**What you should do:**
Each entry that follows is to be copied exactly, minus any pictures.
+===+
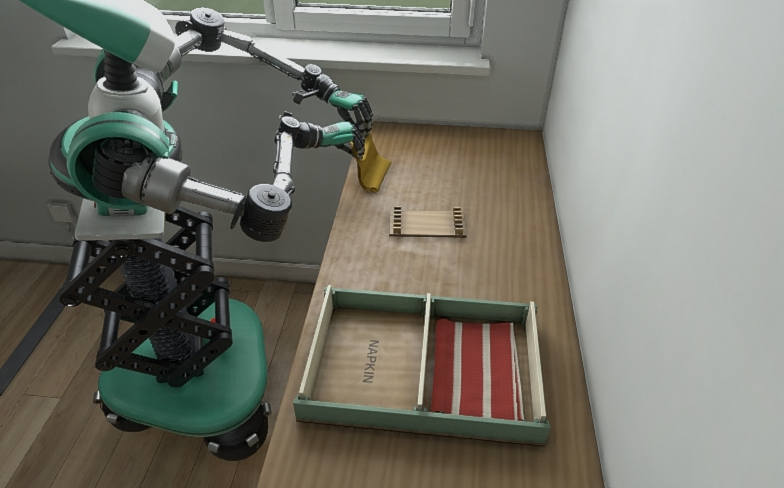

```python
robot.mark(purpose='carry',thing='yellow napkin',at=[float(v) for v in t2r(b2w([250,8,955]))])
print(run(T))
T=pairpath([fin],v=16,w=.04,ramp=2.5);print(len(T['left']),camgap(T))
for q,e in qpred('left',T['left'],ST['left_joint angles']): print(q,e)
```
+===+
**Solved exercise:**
```python
robot.mark(purpose='carry',thing='yellow napkin',at=[float(v) for v in t2r(b2w([250,8,955]))])
print(run(T))
T=pairpath([fin],v=16,w=.04,ramp=2.5);print(len(T['left']),camgap(T))
for q,e in qpred('left',T['left'],ST['left_joint angles']): print(q,e)
```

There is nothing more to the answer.